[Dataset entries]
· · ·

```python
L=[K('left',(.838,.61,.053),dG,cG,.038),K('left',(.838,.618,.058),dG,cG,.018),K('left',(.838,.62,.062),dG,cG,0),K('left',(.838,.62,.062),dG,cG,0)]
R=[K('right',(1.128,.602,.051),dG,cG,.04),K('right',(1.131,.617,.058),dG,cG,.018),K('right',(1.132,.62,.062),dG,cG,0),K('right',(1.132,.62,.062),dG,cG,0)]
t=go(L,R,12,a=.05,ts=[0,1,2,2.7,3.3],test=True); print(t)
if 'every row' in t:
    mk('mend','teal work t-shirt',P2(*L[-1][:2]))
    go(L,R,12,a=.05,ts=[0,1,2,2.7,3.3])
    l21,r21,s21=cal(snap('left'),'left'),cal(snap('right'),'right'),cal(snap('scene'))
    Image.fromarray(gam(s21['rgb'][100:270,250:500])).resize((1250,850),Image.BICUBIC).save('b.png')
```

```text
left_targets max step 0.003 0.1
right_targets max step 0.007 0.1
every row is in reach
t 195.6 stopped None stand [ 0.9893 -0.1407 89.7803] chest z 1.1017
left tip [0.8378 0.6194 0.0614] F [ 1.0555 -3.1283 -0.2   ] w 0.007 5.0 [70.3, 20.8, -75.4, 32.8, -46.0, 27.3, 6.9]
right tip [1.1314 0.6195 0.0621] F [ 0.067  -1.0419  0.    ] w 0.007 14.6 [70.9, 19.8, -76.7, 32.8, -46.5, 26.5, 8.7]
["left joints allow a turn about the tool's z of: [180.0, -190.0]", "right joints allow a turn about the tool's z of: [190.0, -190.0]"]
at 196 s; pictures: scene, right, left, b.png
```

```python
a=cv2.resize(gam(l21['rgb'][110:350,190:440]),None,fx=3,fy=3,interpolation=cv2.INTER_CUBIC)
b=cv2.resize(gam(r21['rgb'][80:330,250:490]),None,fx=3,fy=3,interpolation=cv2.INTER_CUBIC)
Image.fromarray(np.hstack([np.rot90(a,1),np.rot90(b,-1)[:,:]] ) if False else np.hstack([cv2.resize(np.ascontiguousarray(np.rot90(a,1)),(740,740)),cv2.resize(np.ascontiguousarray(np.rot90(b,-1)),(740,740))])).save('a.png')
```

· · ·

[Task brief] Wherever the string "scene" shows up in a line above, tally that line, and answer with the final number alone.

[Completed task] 2